A recent HBR article argued for working from home (WFH)and generated a lot of buzz in social media and in corporate internal forums (Is It Time to Let Employees Work from Anywhere?). The article quoted several sources that highlighted how worker productivity increased by an average of 13%, apparently due to a reduction in break time and sick days combined with a more comfortable work environment. Interestingly, this article comes about a year after an HBR survey made an opposite argument “Remote Workers Are More Disengaged and More Likely to Quit.” That survey seems to echo what’s still a norm in the corporate world.

Work from home policy, or lack thereof is a trend that evokes a lot of passionate discussions in online forums and corporate discussions alike. Tech workers have been at the forefront of WFH conversations since much of IT work can be done remotely if a person has access to good voice and data connectivity. However, there continue to be pockets of resistance in the tech community to adopt WFH policies.
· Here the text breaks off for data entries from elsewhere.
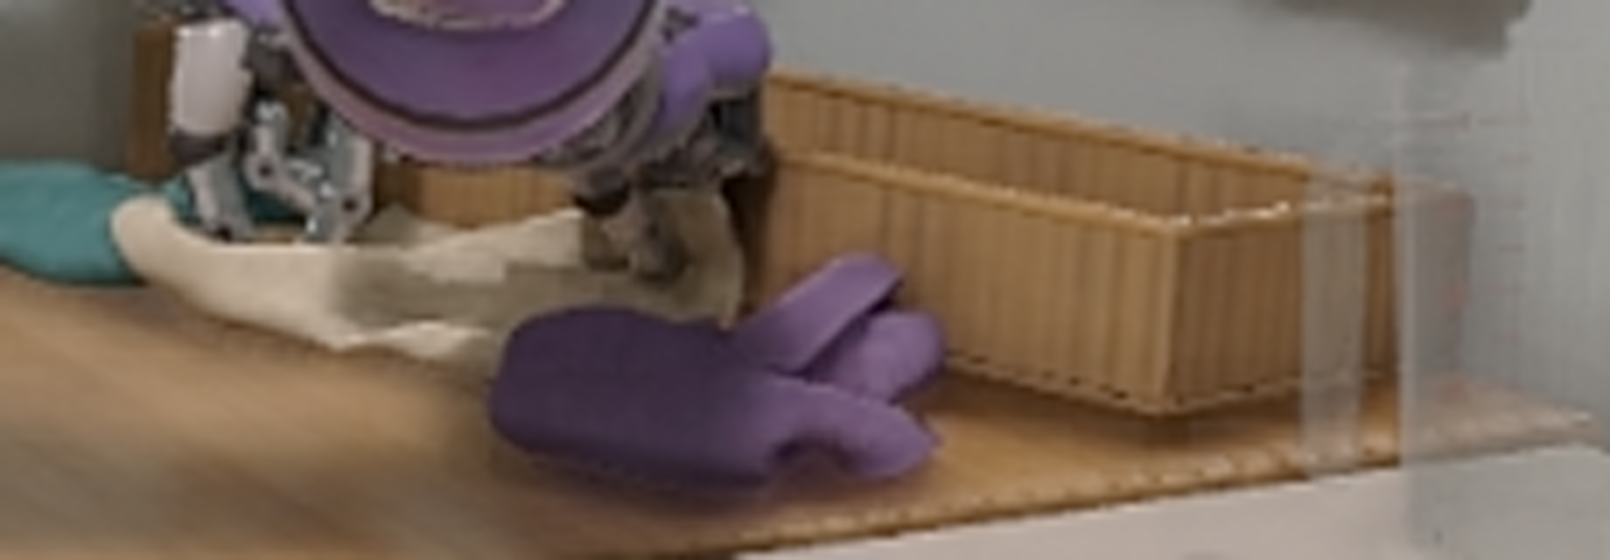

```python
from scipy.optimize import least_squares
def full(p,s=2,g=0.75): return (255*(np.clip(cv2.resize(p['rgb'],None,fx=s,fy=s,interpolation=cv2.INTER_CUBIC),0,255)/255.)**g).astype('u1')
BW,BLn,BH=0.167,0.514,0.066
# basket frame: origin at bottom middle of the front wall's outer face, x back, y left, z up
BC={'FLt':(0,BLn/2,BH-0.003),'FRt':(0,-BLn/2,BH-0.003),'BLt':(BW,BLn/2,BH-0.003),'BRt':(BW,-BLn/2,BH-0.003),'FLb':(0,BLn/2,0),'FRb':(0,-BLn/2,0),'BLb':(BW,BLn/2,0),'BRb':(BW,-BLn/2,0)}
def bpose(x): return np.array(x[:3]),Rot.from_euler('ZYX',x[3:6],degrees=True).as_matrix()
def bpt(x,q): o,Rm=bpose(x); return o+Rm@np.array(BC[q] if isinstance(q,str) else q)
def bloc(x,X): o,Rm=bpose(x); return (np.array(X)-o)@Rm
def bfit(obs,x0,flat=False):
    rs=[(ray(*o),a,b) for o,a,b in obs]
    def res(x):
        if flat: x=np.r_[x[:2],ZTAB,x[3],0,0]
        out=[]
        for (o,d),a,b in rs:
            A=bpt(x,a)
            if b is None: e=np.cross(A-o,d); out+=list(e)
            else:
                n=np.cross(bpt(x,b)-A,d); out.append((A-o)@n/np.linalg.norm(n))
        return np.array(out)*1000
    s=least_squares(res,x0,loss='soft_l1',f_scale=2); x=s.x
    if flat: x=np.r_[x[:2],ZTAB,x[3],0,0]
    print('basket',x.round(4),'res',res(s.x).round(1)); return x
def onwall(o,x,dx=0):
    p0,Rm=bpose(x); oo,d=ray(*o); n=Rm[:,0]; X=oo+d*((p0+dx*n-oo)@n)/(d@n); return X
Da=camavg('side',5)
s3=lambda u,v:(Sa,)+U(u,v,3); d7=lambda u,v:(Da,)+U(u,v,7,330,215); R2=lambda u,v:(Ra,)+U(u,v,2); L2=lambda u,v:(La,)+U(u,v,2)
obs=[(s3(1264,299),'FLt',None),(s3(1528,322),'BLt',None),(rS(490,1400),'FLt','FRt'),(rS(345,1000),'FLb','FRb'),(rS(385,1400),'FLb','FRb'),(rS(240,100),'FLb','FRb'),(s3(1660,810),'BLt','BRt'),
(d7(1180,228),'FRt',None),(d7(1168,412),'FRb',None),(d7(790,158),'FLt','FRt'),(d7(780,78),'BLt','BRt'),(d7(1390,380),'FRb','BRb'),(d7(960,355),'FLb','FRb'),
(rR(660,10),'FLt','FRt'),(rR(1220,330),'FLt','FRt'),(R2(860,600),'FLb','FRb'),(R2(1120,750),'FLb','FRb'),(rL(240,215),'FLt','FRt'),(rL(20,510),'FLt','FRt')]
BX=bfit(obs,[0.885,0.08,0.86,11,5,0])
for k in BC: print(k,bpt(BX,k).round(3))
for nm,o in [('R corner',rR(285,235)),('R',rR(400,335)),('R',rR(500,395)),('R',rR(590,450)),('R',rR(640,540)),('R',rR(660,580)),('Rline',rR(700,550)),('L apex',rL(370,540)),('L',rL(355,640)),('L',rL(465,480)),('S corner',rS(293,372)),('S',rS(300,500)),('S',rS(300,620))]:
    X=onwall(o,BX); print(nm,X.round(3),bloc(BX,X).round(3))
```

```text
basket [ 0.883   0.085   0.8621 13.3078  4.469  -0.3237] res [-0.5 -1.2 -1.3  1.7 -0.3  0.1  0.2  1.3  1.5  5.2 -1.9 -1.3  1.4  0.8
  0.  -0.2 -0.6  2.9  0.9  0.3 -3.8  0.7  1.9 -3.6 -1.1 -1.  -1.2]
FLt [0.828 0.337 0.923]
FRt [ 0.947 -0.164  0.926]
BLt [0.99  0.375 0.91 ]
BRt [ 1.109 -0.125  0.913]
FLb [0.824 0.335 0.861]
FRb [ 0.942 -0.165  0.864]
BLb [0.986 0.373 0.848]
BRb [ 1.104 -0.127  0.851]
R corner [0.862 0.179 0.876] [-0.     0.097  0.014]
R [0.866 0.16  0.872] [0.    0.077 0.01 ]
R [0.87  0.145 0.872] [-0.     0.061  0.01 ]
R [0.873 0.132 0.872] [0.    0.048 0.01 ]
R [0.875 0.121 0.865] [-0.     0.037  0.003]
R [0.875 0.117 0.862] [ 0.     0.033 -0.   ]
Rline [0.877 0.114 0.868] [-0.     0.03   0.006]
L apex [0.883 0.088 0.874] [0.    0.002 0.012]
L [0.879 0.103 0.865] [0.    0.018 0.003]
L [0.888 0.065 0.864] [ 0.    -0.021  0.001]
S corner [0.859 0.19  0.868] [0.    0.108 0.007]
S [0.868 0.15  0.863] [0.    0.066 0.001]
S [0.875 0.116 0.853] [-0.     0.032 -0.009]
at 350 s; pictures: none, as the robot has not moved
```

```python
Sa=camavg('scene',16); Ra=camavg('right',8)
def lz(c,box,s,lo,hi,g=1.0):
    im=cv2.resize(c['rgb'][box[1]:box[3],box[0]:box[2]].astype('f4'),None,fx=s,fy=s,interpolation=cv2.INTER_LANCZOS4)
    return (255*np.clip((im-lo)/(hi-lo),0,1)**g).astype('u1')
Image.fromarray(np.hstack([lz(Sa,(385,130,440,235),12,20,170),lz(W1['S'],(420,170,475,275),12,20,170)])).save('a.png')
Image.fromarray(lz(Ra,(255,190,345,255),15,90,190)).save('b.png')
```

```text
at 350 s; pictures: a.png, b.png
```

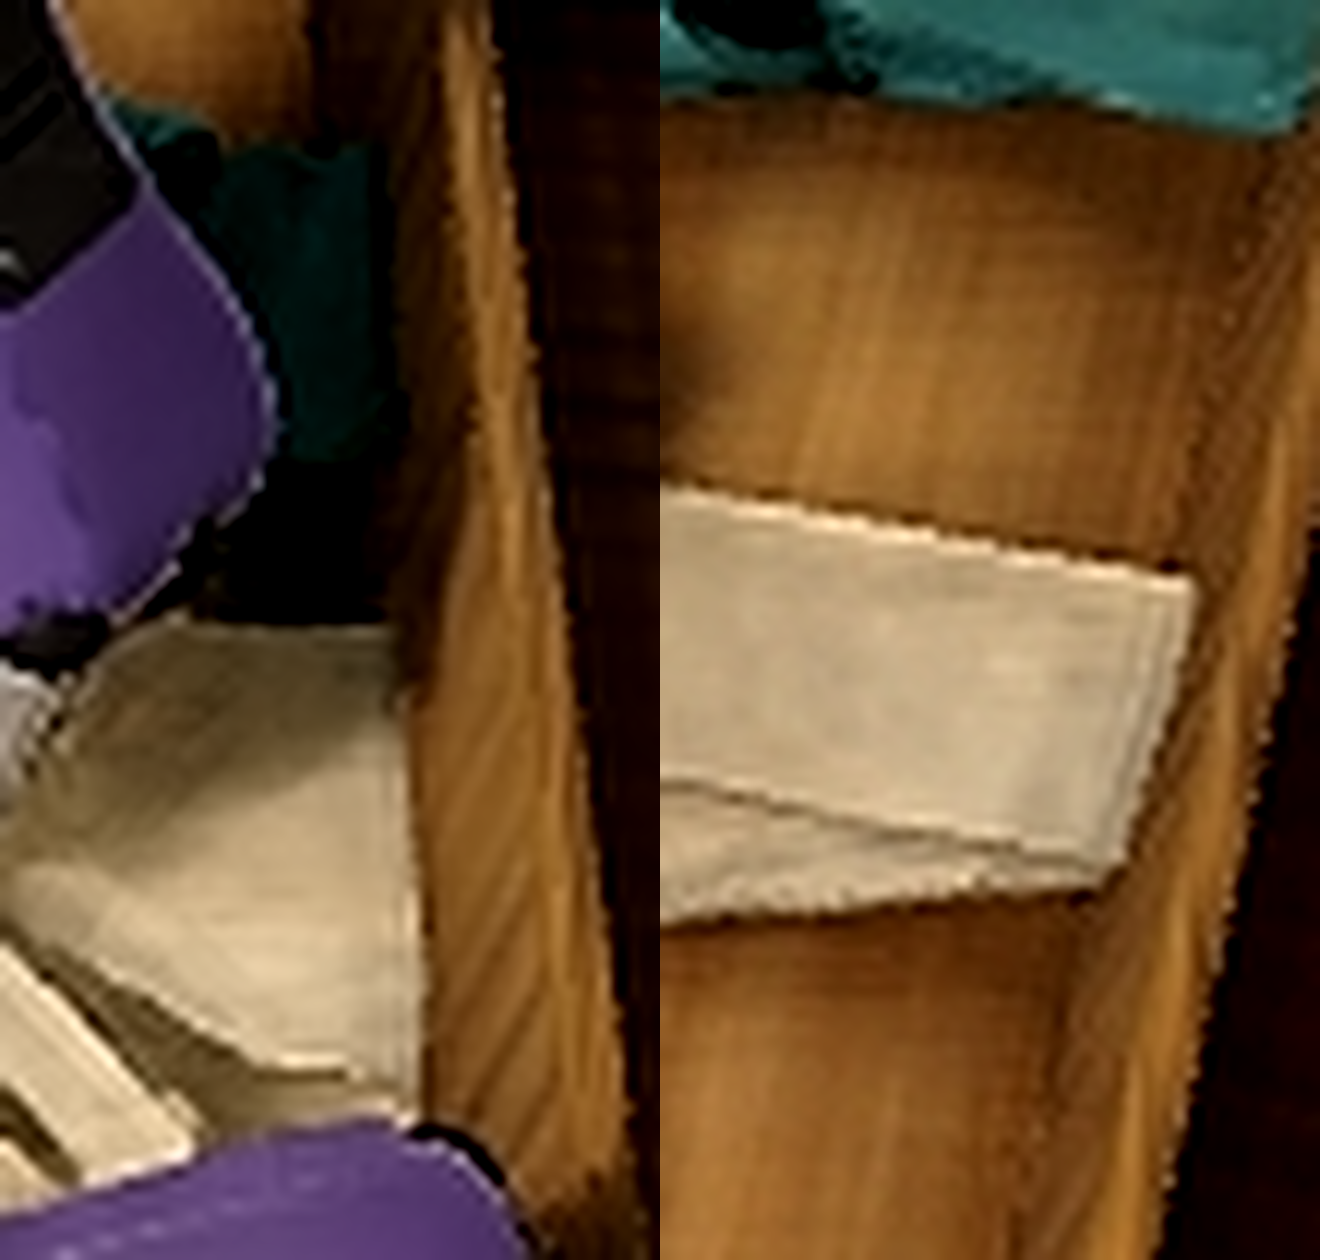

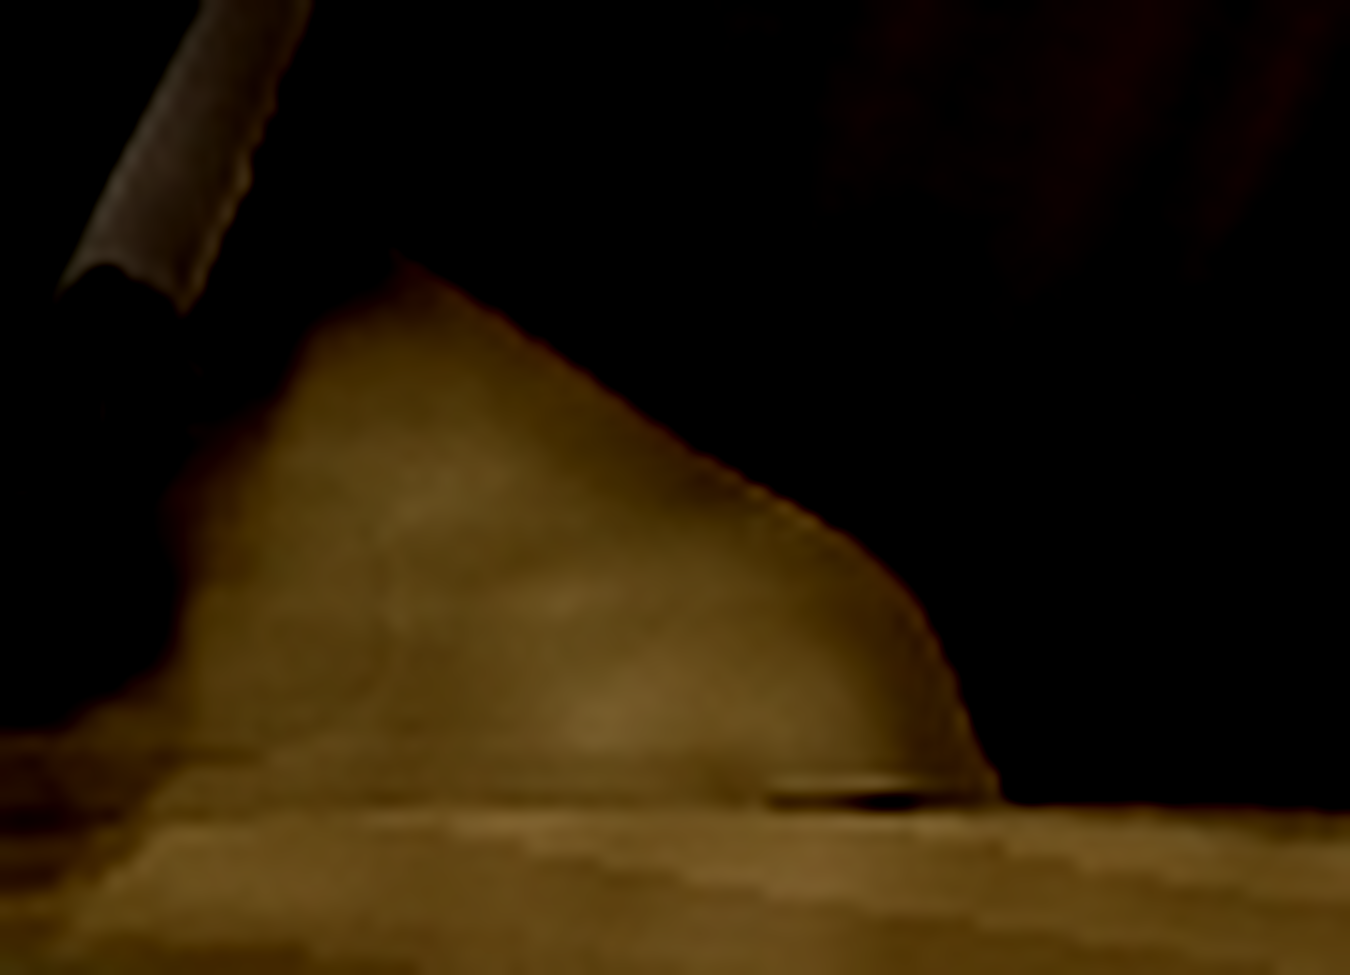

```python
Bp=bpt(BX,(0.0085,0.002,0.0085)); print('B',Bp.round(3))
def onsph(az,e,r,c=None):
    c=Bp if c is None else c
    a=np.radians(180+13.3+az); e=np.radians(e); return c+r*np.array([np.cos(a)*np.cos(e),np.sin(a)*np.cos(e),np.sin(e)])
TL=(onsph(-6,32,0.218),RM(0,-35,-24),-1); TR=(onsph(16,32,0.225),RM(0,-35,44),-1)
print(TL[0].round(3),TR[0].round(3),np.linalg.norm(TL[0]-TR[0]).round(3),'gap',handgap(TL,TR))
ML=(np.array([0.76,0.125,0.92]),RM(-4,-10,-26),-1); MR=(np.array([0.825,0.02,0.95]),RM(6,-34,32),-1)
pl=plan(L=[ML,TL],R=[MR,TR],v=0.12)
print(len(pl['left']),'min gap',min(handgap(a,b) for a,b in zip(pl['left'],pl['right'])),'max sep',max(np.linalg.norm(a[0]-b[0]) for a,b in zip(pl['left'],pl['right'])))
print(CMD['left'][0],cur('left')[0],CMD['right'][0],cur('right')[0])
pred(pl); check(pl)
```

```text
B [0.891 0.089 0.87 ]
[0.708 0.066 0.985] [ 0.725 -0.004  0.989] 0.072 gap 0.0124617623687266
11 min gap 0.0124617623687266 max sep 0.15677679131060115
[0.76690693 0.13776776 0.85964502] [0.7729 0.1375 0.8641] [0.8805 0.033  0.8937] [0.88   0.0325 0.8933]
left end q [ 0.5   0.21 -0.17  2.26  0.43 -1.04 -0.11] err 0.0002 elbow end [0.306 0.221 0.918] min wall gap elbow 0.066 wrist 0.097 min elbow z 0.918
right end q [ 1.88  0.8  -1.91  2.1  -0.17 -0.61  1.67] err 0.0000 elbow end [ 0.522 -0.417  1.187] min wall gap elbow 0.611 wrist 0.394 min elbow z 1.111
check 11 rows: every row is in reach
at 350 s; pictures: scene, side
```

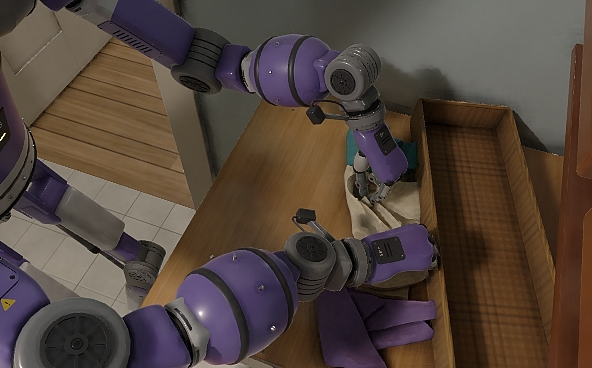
Technologists and developers from around the globe aspire to migrate to Silicon Valley to be able to network, ideate and evangelize startups and innovations. They still wish to be physically in the Valley rather than work remotely for Silicon Valley startup from Boston or Bengaluru.

Take the case of the Indian IT and ITES that employs 10-12 million tech workers concentrated in dozens of Tech Parks in Bengaluru, Hyderabad, Chennai, Noida, Pune and a couple of other metros. Housing and public infrastructure for transportation and other basic needs hasn’t kept pace with the mushrooming of such a high concentration of Tech-Parks leading to perennial traffic jams and poor quality of life. Despite these challenges, IT Managers expect their workers to commute for hours to clock-in and be present in the office during work-days.

Here are 10 reasons why Indian IT continues to discourage WFH

1. Out of sight, out of mind – Mid-level managers have long feared that employees who are not in an office, working and interacting with peers may feel dis-engaged. This is a challenge for both employees and managers alike, as echoed in the HBR survey.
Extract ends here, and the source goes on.